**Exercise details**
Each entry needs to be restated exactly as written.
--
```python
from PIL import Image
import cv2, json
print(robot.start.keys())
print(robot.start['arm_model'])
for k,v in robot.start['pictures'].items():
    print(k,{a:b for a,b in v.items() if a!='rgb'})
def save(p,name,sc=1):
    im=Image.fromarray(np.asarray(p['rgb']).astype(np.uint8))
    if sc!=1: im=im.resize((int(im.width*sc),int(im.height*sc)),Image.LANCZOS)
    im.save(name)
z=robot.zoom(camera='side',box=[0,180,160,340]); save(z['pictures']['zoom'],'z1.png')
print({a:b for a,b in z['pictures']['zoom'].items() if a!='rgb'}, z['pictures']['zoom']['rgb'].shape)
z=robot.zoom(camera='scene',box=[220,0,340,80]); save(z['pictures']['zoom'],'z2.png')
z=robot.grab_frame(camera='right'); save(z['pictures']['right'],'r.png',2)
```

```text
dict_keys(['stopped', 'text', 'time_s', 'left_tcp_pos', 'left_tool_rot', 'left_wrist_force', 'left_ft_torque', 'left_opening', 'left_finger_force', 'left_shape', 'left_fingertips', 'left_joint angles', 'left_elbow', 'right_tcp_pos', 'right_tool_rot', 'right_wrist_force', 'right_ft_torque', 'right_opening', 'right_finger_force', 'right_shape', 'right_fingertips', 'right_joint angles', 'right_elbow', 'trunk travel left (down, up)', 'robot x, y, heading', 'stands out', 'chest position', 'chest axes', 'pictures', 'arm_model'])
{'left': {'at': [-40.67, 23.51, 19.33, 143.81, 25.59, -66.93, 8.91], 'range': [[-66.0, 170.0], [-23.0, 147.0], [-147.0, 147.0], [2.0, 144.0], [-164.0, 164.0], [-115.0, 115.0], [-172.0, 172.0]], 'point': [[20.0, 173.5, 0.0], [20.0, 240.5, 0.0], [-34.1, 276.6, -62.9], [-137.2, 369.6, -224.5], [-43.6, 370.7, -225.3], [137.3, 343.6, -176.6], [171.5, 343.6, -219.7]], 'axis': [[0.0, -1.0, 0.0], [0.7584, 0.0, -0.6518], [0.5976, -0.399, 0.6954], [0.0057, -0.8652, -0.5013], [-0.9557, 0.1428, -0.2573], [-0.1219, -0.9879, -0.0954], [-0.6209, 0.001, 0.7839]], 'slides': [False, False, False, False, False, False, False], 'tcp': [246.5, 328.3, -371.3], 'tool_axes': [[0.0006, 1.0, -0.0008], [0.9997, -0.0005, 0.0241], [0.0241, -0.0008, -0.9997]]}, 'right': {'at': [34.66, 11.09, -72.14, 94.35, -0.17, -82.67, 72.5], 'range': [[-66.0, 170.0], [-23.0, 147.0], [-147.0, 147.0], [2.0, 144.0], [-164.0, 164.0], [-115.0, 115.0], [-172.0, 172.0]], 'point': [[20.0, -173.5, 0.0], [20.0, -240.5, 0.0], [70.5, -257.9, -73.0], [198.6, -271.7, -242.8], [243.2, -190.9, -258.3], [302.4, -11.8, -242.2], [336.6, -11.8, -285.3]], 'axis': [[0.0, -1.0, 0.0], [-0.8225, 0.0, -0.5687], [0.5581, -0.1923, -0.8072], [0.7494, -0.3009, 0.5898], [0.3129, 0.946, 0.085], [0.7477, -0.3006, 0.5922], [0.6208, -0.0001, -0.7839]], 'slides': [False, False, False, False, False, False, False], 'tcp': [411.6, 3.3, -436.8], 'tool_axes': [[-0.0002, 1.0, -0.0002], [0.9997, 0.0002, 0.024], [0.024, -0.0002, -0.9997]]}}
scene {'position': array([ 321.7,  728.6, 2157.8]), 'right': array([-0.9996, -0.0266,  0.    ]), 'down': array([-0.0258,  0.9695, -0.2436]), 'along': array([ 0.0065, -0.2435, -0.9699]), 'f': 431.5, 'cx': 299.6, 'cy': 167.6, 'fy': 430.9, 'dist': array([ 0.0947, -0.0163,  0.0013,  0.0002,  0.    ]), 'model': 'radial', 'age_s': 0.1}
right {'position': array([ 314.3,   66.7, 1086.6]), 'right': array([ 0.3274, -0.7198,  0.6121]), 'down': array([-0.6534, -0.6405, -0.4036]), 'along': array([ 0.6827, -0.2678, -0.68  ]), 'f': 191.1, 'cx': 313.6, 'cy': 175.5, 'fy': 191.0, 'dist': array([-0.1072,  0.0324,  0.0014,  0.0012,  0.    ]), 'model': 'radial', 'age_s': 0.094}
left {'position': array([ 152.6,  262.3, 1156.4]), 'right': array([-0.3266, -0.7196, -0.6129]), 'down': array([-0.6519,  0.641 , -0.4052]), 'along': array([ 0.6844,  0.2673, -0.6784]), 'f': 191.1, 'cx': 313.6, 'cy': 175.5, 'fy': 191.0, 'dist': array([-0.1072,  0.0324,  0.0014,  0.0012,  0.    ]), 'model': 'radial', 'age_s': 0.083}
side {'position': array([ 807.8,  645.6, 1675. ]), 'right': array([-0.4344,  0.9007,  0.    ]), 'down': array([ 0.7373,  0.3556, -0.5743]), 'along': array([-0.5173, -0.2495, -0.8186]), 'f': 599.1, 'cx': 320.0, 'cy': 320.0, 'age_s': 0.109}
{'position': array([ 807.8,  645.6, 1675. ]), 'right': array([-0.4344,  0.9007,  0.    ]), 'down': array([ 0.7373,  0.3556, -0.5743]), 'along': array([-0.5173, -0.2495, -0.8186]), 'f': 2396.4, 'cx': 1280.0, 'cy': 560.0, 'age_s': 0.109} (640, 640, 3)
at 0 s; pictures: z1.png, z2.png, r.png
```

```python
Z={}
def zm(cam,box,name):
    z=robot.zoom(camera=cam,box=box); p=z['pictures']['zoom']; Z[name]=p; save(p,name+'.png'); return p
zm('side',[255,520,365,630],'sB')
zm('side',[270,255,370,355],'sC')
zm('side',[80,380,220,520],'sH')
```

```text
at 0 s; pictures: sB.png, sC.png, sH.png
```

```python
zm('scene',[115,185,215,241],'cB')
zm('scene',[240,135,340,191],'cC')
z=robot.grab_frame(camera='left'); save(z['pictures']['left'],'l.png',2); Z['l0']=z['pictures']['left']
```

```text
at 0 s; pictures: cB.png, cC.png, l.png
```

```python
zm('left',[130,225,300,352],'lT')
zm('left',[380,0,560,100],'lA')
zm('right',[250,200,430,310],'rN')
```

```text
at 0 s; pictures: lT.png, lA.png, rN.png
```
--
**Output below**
```python
from PIL import Image
import cv2, json
print(robot.start.keys())
print(robot.start['arm_model'])
for k,v in robot.start['pictures'].items():
    print(k,{a:b for a,b in v.items() if a!='rgb'})
def save(p,name,sc=1):
    im=Image.fromarray(np.asarray(p['rgb']).astype(np.uint8))
    if sc!=1: im=im.resize((int(im.width*sc),int(im.height*sc)),Image.LANCZOS)
    im.save(name)
z=robot.zoom(camera='side',box=[0,180,160,340]); save(z['pictures']['zoom'],'z1.png')
print({a:b for a,b in z['pictures']['zoom'].items() if a!='rgb'}, z['pictures']['zoom']['rgb'].shape)
z=robot.zoom(camera='scene',box=[220,0,340,80]); save(z['pictures']['zoom'],'z2.png')
z=robot.grab_frame(camera='right'); save(z['pictures']['right'],'r.png',2)
```

```text
dict_keys(['stopped', 'text', 'time_s', 'left_tcp_pos', 'left_tool_rot', 'left_wrist_force', 'left_ft_torque', 'left_opening', 'left_finger_force', 'left_shape', 'left_fingertips', 'left_joint angles', 'left_elbow', 'right_tcp_pos', 'right_tool_rot', 'right_wrist_force', 'right_ft_torque', 'right_opening', 'right_finger_force', 'right_shape', 'right_fingertips', 'right_joint angles', 'right_elbow', 'trunk travel left (down, up)', 'robot x, y, heading', 'stands out', 'chest position', 'chest axes', 'pictures', 'arm_model'])
{'left': {'at': [-40.67, 23.51, 19.33, 143.81, 25.59, -66.93, 8.91], 'range': [[-66.0, 170.0], [-23.0, 147.0], [-147.0, 147.0], [2.0, 144.0], [-164.0, 164.0], [-115.0, 115.0], [-172.0, 172.0]], 'point': [[20.0, 173.5, 0.0], [20.0, 240.5, 0.0], [-34.1, 276.6, -62.9], [-137.2, 369.6, -224.5], [-43.6, 370.7, -225.3], [137.3, 343.6, -176.6], [171.5, 343.6, -219.7]], 'axis': [[0.0, -1.0, 0.0], [0.7584, 0.0, -0.6518], [0.5976, -0.399, 0.6954], [0.0057, -0.8652, -0.5013], [-0.9557, 0.1428, -0.2573], [-0.1219, -0.9879, -0.0954], [-0.6209, 0.001, 0.7839]], 'slides': [False, False, False, False, False, False, False], 'tcp': [246.5, 328.3, -371.3], 'tool_axes': [[0.0006, 1.0, -0.0008], [0.9997, -0.0005, 0.0241], [0.0241, -0.0008, -0.9997]]}, 'right': {'at': [34.66, 11.09, -72.14, 94.35, -0.17, -82.67, 72.5], 'range': [[-66.0, 170.0], [-23.0, 147.0], [-147.0, 147.0], [2.0, 144.0], [-164.0, 164.0], [-115.0, 115.0], [-172.0, 172.0]], 'point': [[20.0, -173.5, 0.0], [20.0, -240.5, 0.0], [70.5, -257.9, -73.0], [198.6, -271.7, -242.8], [243.2, -190.9, -258.3], [302.4, -11.8, -242.2], [336.6, -11.8, -285.3]], 'axis': [[0.0, -1.0, 0.0], [-0.8225, 0.0, -0.5687], [0.5581, -0.1923, -0.8072], [0.7494, -0.3009, 0.5898], [0.3129, 0.946, 0.085], [0.7477, -0.3006, 0.5922], [0.6208, -0.0001, -0.7839]], 'slides': [False, False, False, False, False, False, False], 'tcp': [411.6, 3.3, -436.8], 'tool_axes': [[-0.0002, 1.0, -0.0002], [0.9997, 0.0002, 0.024], [0.024, -0.0002, -0.9997]]}}
scene {'position': array([ 321.7,  728.6, 2157.8]), 'right': array([-0.9996, -0.0266,  0.    ]), 'down': array([-0.0258,  0.9695, -0.2436]), 'along': array([ 0.0065, -0.2435, -0.9699]), 'f': 431.5, 'cx': 299.6, 'cy': 167.6, 'fy': 430.9, 'dist': array([ 0.0947, -0.0163,  0.0013,  0.0002,  0.    ]), 'model': 'radial', 'age_s': 0.1}
right {'position': array([ 314.3,   66.7, 1086.6]), 'right': array([ 0.3274, -0.7198,  0.6121]), 'down': array([-0.6534, -0.6405, -0.4036]), 'along': array([ 0.6827, -0.2678, -0.68  ]), 'f': 191.1, 'cx': 313.6, 'cy': 175.5, 'fy': 191.0, 'dist': array([-0.1072,  0.0324,  0.0014,  0.0012,  0.    ]), 'model': 'radial', 'age_s': 0.094}
left {'position': array([ 152.6,  262.3, 1156.4]), 'right': array([-0.3266, -0.7196, -0.6129]), 'down': array([-0.6519,  0.641 , -0.4052]), 'along': array([ 0.6844,  0.2673, -0.6784]), 'f': 191.1, 'cx': 313.6, 'cy': 175.5, 'fy': 191.0, 'dist': array([-0.1072,  0.0324,  0.0014,  0.0012,  0.    ]), 'model': 'radial', 'age_s': 0.083}
side {'position': array([ 807.8,  645.6, 1675. ]), 'right': array([-0.4344,  0.9007,  0.    ]), 'down': array([ 0.7373,  0.3556, -0.5743]), 'along': array([-0.5173, -0.2495, -0.8186]), 'f': 599.1, 'cx': 320.0, 'cy': 320.0, 'age_s': 0.109}
{'position': array([ 807.8,  645.6, 1675. ]), 'right': array([-0.4344,  0.9007,  0.    ]), 'down': array([ 0.7373,  0.3556, -0.5743]), 'along': array([-0.5173, -0.2495, -0.8186]), 'f': 2396.4, 'cx': 1280.0, 'cy': 560.0, 'age_s': 0.109} (640, 640, 3)
at 0 s; pictures: z1.png, z2.png, r.png
```

```python
Z={}
def zm(cam,box,name):
    z=robot.zoom(camera=cam,box=box); p=z['pictures']['zoom']; Z[name]=p; save(p,name+'.png'); return p
zm('side',[255,520,365,630],'sB')
zm('side',[270,255,370,355],'sC')
zm('side',[80,380,220,520],'sH')
```

```text
at 0 s; pictures: sB.png, sC.png, sH.png
```

```python
zm('scene',[115,185,215,241],'cB')
zm('scene',[240,135,340,191],'cC')
z=robot.grab_frame(camera='left'); save(z['pictures']['left'],'l.png',2); Z['l0']=z['pictures']['left']
```

```text
at 0 s; pictures: cB.png, cC.png, l.png
```

```python
zm('left',[130,225,300,352],'lT')
zm('left',[380,0,560,100],'lA')
zm('right',[250,200,430,310],'rN')
```

```text
at 0 s; pictures: lT.png, lA.png, rN.png
```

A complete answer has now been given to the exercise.